Bacterial fluoride resistance, Fluc channels, and the weak acid accumulation effect

Chunhui Ji 1,2, Randy B Stockbridge 1,2, Christopher Miller 1,2,
PMCID: PMC4144673  PMID: 25156118

Fluc channels protect bacteria from accumulating F in acidic environments.

Abstract

Fluoride ion (F) is a ubiquitous environmental threat to microorganisms, which have evolved a family of highly selective “Fluc” F channels that export this inhibitory anion from their cytoplasm. It is unclear, however, how a thermodynamically passive mechanism like an ion channel can protect against high concentrations of external F. We monitored external F concentrations in Escherichia coli suspensions and showed that, in bacteria lacking Fluc, F accumulates when the external medium is acidified, as a predicted function of the transmembrane pH gradient. This weak acid accumulation effect, which results from the high pKa (3.4) and membrane permeability of HF, is abolished by Fluc channels. We also found that, although bacterial growth is inhibited by high concentrations of F, bacteria can withstand cytoplasmic F at levels a hundred times higher than those that inhibit proliferation, resuming growth when the F challenge is removed.

INTRODUCTION

Aqueous F, ubiquitous in the environment at 10–100-µM levels, is potentially toxic to cells because at these concentrations it inhibits phosphoryl-transfer enzymes essential for energy production and nucleic acid synthesis (Adamek et al., 2005; Breaker, 2012). F is a threat to unicellular organisms in particular because they are directly exposed to it, in contrast to animals, whose excretory epithelia do not transport this halide into the bloodstream. Accordingly, plasma membranes of many bacteria, yeasts, and protozoa carry F exporter proteins to maintain cytoplasmic F below inhibitory concentrations (Breaker, 2012; Stockbridge et al., 2012, 2013; Li et al., 2013). In the absence of such proteins, these microorganisms become hypersensitive to F, an effect exacerbated by low extracellular pH. Two phylogenetically unrelated classes of F exporters were recently identified: an exclusively prokaryotic clade of F/H+ antiporters of the CLC anion-transporter superfamily and the “Fluc” family of F-specific ion channels, also found in eukaryotes. These F exporters can be considered analogous to the widespread multidrug resistance transporters that protect all organisms from natural organic xenobiotics and man-made drugs. F/H+ antiporters, like multidrug resistance pumps, use energy sources (proton gradients or ATP hydrolysis) to drive thermodynamically uphill efflux of unwanted substrates. But how do Fluc ion channels, which can mediate only passive, downhill F movement, export the anion to resist environmental stress?

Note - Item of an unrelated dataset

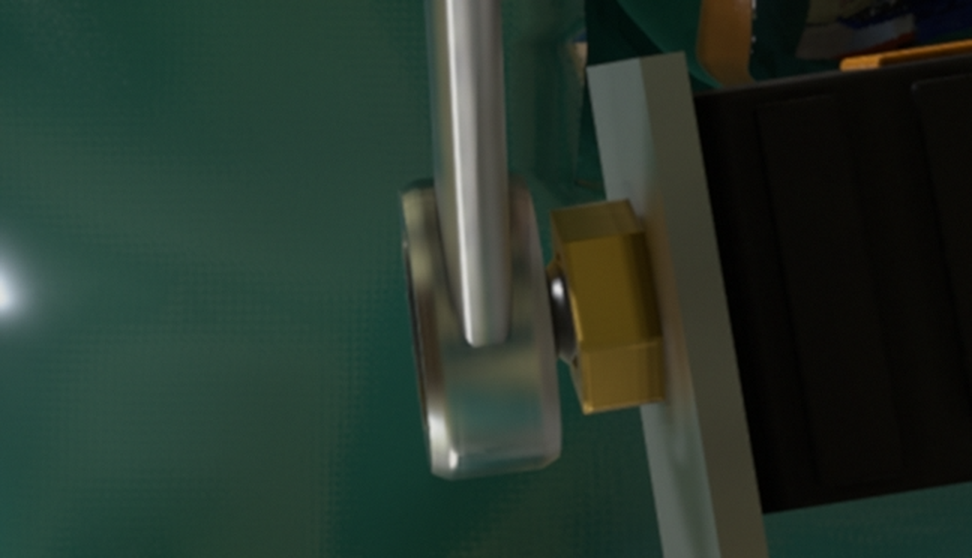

At the present, early stage of F membrane biology research, this question has been answered only with a hypothesis: Fluc F channels are used to undermine the weak acid accumulation, or “ion trapping,” effect that would otherwise concentrate F in the cytoplasm far above its extracellular concentration (Marquis et al., 2003; Breaker, 2012; Li et al., 2013; Stockbridge et al., 2013). This effect arises because HF is both a weak acid (pKa = 3.4) and a membrane-permeant molecule (Fig. 1). Without any F anion exit pathway in the plasma membrane, a microorganism that finds itself in an acidic niche will accumulate intracellular F according to the transmembrane proton gradient:

[F]in/[F]ex=[H+]ex/[H+]in. (1)

Figure 1.

Figure 1.

Weak acid accumulation effect for F. A cell devoid of any membrane pathway for F anion is depicted in a medium of pH 5.0. If cytoplasmic pH is regulated near neutrality, under such conditions F will necessarily accumulate in the cell because of the high pKa and membrane permeability of HF.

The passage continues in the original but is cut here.